El jueves tuvieron varias visitas. Primero, tres hombres de Ulior Skol estuvieron acechándoles por la mañana desde lo alto del acantilado. Finalmente, se atrevieron a bajar e interrogaron a Ioren durante un rato. Tras explicarles varias veces que estaban levantando un navío, asegurarles que era él el propietario y permitirles que se pasearan entre los trabajadores, los tres hombres se marcharon. El Rojo estuvo el resto del día con un ánimo taciturno y severo, y por la tarde apareció Kraakha, envuelta en su chal. Se situó a su lado y se mantuvo en silencio por un rato. Al final, habló.

—Tus hombres llevan dos semanas sin trabajar en mi tierra – murmuró, mirando al suelo.

Ioren apretó los dientes. Tenía los brazos cruzados sobre el pecho y se había retirado a un lado mientras Vasel dirigía las operaciones.

—Como ves, estamos levantando un barco – indicó con sequedad.

Kraakha levantó el rostro y le miró de reojo con aire dolido.

—No estoy ciega, señor. Pero necesito ayuda arriba. No es fácil alimentaros a todos, y menos aún si no tengo a nadie con quien contar.

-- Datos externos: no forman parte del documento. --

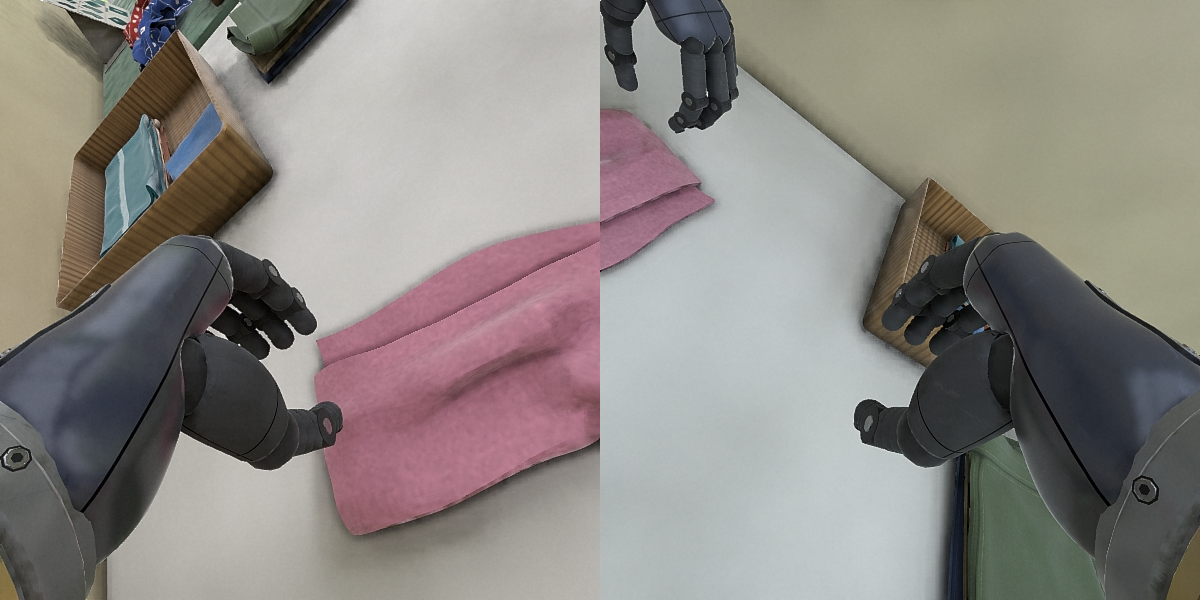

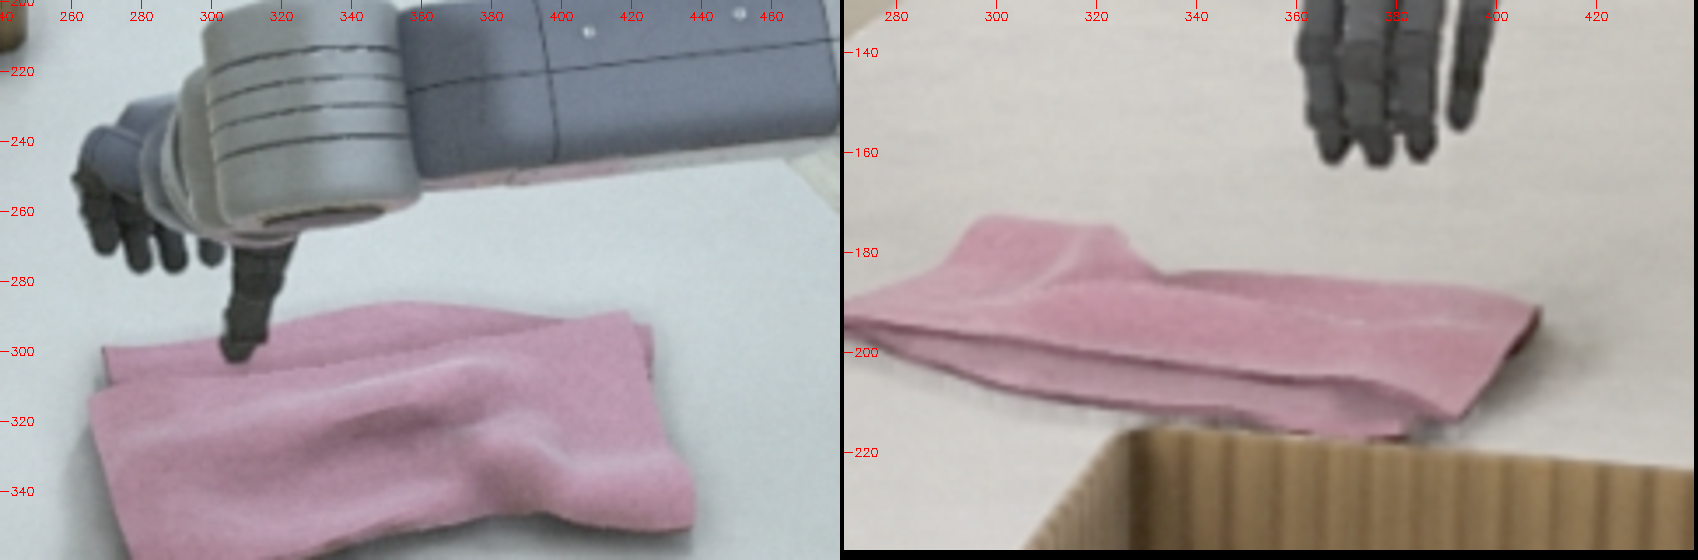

Ioren se mordió la lengua. Hubiera querido espetarle que no necesitaban otra cosa más que un techo bajo el que guarecerse, que no les alimentara y les dejara trabajar en paz. Pero era Kraakha, y no podía hablarle así. No tenía derecho. "Un poco tarde para pensar en sus derechos y los míos", se dijo. Se tomó unos segundos antes de asentir.

—No te causaremos más problemas – respondió. – Sólo aguántanos dos días más, con suerte sólo uno. Nos iremos a Dunstrag.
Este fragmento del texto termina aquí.